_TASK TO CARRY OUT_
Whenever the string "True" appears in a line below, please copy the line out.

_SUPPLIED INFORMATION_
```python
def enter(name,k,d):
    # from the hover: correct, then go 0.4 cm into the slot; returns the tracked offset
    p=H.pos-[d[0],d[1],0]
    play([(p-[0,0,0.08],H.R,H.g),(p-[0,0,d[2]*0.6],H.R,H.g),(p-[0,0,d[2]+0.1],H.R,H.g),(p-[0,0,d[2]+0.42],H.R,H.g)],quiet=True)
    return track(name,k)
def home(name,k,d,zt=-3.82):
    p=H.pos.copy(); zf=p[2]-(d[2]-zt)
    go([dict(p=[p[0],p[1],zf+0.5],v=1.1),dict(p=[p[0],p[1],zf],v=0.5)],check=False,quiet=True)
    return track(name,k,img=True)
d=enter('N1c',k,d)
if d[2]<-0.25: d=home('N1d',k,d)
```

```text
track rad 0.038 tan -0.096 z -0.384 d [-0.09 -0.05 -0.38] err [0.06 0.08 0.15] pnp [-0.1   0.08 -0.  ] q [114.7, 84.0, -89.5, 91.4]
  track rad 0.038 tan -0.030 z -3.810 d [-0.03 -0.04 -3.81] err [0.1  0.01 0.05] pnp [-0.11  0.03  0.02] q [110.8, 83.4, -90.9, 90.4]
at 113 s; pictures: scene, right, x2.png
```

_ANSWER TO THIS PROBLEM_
    play([(p-[0,0,0.08],H.R,H.g),(p-[0,0,d[2]*0.6],H.R,H.g),(p-[0,0,d[2]+0.1],H.R,H.g),(p-[0,0,d[2]+0.42],H.R,H.g)],quiet=True)
    go([dict(p=[p[0],p[1],zf+0.5],v=1.1),dict(p=[p[0],p[1],zf],v=0.5)],check=False,quiet=True)
    return track(name,k,img=True)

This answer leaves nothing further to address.